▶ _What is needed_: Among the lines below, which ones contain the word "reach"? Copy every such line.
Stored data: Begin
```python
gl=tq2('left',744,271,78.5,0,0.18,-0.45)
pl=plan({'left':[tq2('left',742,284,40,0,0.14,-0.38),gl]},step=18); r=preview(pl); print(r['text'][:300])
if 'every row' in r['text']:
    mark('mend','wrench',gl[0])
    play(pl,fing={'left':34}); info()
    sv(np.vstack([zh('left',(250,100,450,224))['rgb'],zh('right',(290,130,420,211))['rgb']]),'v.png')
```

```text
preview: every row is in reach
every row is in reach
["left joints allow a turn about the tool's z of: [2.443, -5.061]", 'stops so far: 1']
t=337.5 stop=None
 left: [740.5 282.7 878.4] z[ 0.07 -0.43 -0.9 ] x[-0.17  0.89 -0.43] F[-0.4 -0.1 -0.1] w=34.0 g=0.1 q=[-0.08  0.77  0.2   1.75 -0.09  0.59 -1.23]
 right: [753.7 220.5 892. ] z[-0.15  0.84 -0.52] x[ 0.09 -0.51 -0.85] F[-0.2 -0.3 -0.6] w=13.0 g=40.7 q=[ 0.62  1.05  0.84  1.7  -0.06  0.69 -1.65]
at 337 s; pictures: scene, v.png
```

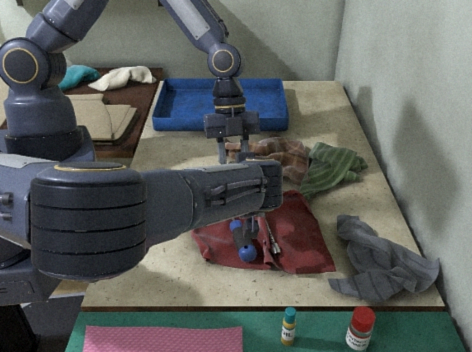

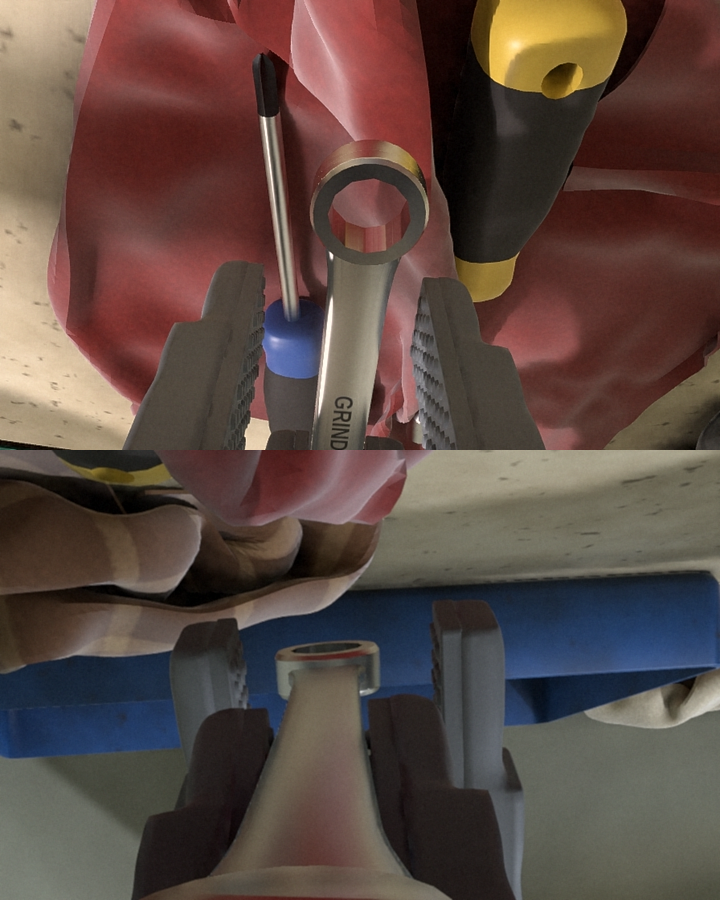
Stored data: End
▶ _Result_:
preview: every row is in reach
every row is in reach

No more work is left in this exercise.